Культура
ДВА БЕРЕГА ОДНОЙ РЕКИ
06 мартa
Тот факт, что гордый сын абхазских горцев на пять лет старше наследника великого одесского народа, имеет значение для каждого из них. В сумме на двоих им принадлежит 145 лет. Невероятным образом совпали дни их рождения. И по прошествии прожитых лет оказалось, что каким-то странным образом и один, и другой играют в наших отношениях с литературой как искусством слова разную, но важную роль. Они пришли в нее разными путями. Однако случилось это примерно в ту эпоху, которую позже назовут "оттепелью", давшую общее имя людям разного таланта одно имя - "шестидесятники".
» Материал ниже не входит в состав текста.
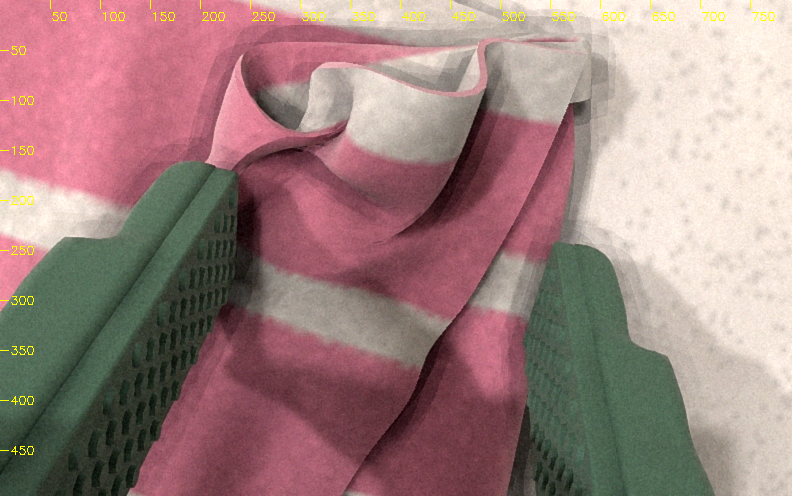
Если же подходить к официальным биографиям наших юбиляров более строго, то можно отметить, что инженер одесского порта еще тянул и тянул ежедневно трудовую лямку с девяти до шести, когда Фазиль Искандер уже считался подающим надежды автором, в активе которого - нашумевшая cатирическая повесть "Cозвездие Козлотура". В ней ирония наотмашь расправлялась с популярными в хрущевские времена всякими народнохозяйственными новациями на грани абсурдности. Приехавший с Кавказа выпускник Литературного института осел в Москве, но сердце его всегда было на родине - в среде чегемских горцев. Оттуда пришли на страницы его повестей и романов и Сандро, и бригадир Кязым, и мальчуган Чик.
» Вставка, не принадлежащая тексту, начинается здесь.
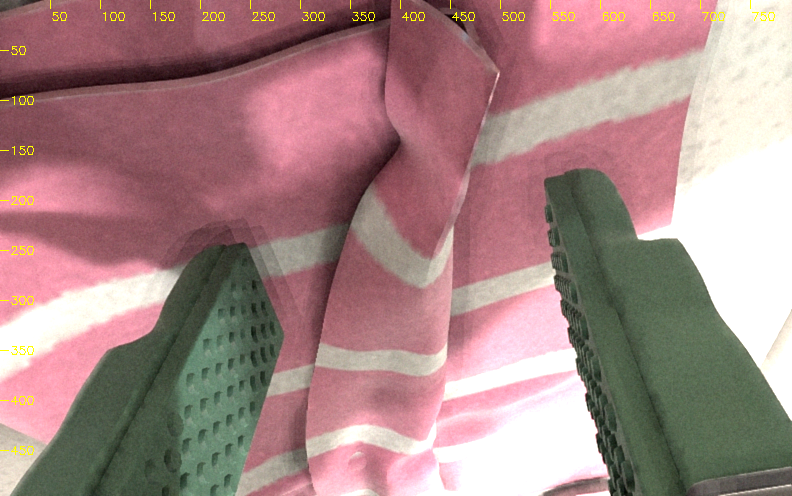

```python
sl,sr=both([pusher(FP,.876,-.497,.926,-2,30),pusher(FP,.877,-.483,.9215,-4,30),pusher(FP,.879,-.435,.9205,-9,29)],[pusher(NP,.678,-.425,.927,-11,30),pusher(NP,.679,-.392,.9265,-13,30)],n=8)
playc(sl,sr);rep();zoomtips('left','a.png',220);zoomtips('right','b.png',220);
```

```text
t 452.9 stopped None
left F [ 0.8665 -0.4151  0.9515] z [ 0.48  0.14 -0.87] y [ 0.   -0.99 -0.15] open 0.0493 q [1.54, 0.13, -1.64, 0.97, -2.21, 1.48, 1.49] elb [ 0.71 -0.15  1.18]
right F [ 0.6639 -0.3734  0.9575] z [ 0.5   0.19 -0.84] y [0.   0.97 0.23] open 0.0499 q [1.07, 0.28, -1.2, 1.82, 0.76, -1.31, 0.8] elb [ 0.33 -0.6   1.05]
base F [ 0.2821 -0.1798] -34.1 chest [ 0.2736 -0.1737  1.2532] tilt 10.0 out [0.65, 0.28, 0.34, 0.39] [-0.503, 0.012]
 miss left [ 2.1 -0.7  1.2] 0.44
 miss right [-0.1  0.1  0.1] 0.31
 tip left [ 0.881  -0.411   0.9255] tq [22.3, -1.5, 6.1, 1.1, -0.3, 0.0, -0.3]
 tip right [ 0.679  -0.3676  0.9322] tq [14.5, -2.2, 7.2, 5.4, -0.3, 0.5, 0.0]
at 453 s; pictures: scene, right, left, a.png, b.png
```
Когда однажды давным-давно школьная учительница литературы дала нам список книг для внеклассного чтения, то, увидев фамилию Искандер, я почему-то вспомнил о партийном псевдониме Герцена. Чуть позже мне пояснили, что это восточный аналог имени Александр. Каюсь, тогда его повесть о разведении козлотуров так и не прочел. А потом настали времена полуподпольного альманаха "Метрополь", в котором Фазиль Абдулович опубликовал рассказ с немыслимым для СССР названием - "Маленький гигант большого секса", сразу оказавшись в разряде диссидентов и оставшись на идеологическом подозрении у литературных и идеологических властей. Но он проходил по разряду представителей многонациональной советской литературы, и потому репрессивные наезды были не такими сильными.
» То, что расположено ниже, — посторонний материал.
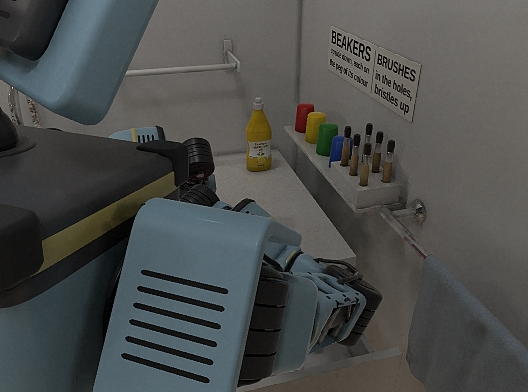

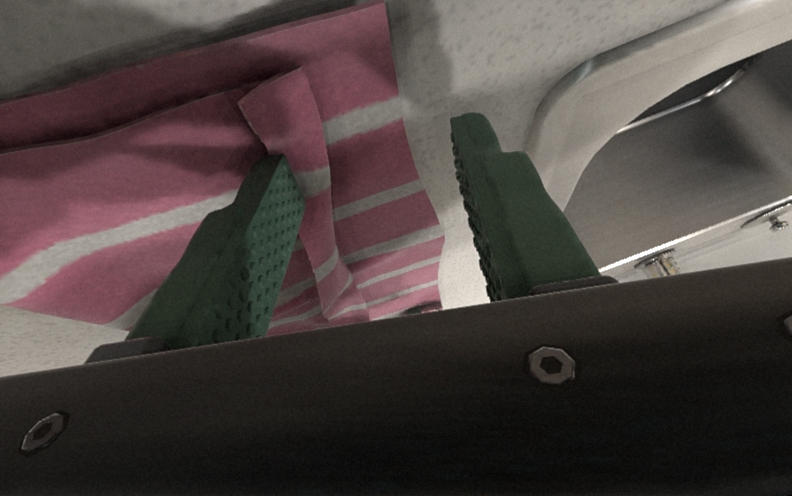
Искандер никогда не стремился быть политическим деятелем. Он не воспользовался гласностью и не ринулся в общественные баталии, а, сохраняя достоинство, занимался тем делом, к коему его предназначило провидение - писал. Но чем дальше, тем больше покрывались его обаятельные и сочные герои ностальгической патиной времени, не рискуя выбираться за пределы той вселенной, которую создавал на страницах своих книг их автор. Несуетность позиции Искандера принесла ему не только славу, но и уважение как к классику словесного творчества.
Михаил Михайлович стал классиком почти сразу же, как начал писать. Но об этом мало кто догадывался, ибо завлит театра Райкина носил для утверждения сочиненные им тексты в Главное управление культуры Ленинграда, тщательно скрывая авторство, ибо слишком уж крамольно они выглядели. Но тем не менее благодаря таланту великого лицедея Райкина вся страна знала наизусть его "В Греческом зале", "Дефицит", "Двадцать два бугая за одним мячом". Позже репризы Жванецкого зазвучали из уст дуэта Ильченко-Карцев, и вот уже вновь во всему Советскому Союзу только и слышалось: "Ты - не Сидоров-кассир!"
Разрешенная в стране сатира на эстрадных подмостках не могла спрятаться в толстые корешки изданных книг. Это было слово звучащее, а потому вдвойне опасное. Но похоже, что Жванецкого это никогда не смущало, и магнитные записи его авторских чтений расходились на пространстве от Калининграда до Владивостока в масштабах не меньших, чем песни Высоцкого. Одессит сделал то, о чем постоянно писал в книгах его старший товарищ по перу и также юбиляр Искандер, - вывел в публичную жизнь маленького советского человека, обывателя со своими сиюминутными заботами и проблемами, привычками и комплексами. Только разница была в том, что чегемские герои "национального" автора жили в своем привычном укладе горских селений, а персонажи миниатюр и монологов Жванецкого метались по огромному мегаполису в поисках дефицита и личного счастья.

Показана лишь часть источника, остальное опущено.